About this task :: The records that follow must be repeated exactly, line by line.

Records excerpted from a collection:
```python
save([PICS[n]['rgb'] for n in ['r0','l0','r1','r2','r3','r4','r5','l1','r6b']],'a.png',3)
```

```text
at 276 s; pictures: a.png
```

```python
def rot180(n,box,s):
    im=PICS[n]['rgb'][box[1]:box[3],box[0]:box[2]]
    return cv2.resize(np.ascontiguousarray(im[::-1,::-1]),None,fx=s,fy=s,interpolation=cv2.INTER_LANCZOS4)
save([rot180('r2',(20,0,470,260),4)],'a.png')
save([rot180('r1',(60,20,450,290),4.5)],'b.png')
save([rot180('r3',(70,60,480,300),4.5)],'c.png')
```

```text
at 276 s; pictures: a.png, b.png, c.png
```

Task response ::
```python
save([PICS[n]['rgb'] for n in ['r0','l0','r1','r2','r3','r4','r5','l1','r6b']],'a.png',3)
```

```text
at 276 s; pictures: a.png
```

```python
def rot180(n,box,s):
    im=PICS[n]['rgb'][box[1]:box[3],box[0]:box[2]]
    return cv2.resize(np.ascontiguousarray(im[::-1,::-1]),None,fx=s,fy=s,interpolation=cv2.INTER_LANCZOS4)
save([rot180('r2',(20,0,470,260),4)],'a.png')
save([rot180('r1',(60,20,450,290),4.5)],'b.png')
save([rot180('r3',(70,60,480,300),4.5)],'c.png')
```

```text
at 276 s; pictures: a.png, b.png, c.png
```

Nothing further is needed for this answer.